So we have continued choppy trading action in stocks with a slight positive bias, but there’s no great catalyst to be a buyer in this market. Investing in gold is one of my top sectoral investment themes. I also like large-cap, dividend-paying stocks, because they have the pricing power to keep earnings growing at a faster rate than revenues. But, there’s no rush to take action in this market. The consolidation should continue until the first half of June.
The price of oil seems to be the one of the best indicators for stocks once again. Speculators bid up oil prices a little too much and there was a divergence in this well-established trend. The commodity price cycle remains an important theme for the next several years. Commodity-related investments are worth sticking with.
It’s more difficult to be stock picking in a market that isn’t really going anywhere. There isn’t much of a tailwind right now. Speculative investors can consider new gold and silver investments as well as some oil and gas. Trading mostly off the action in the dollar, I see these commodities accelerating over the next several months.

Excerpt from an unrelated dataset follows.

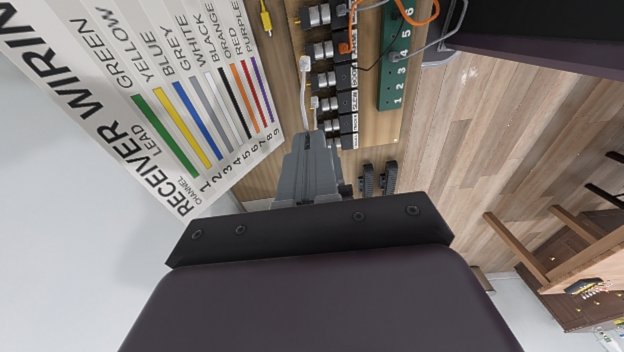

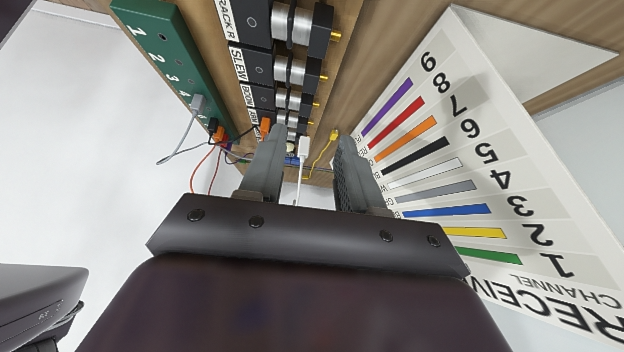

It’s no fun thinking about investment risk, but I want to reiterate how serious the sovereign debt issue is and how dramatic the effect could be on your portfolio if things go wrong. We’ve talked quite a bit in this column about how big investors like certainty and how, in the absence of it, they follow a herd mentality of cash preservation at all costs. As we saw during the recent financial crisis related to packaged mortgages, the equity market almost came apart completely based on the poor judgment of only a handful of players.
The point I’m trying to make is that investment risk is always as important as, if not more important than, potential investment return. If your underlying goal is preservation of capital, your investment choices change and you become a lot more patient about choosing stocks in which to speculate. Being patient and being picky is a worthy strategy in the equity market. I’ve found that it pays off better over time. It’s really quite simple; when there’s no need to trade, you have more time to make better choices as the marketplace allows.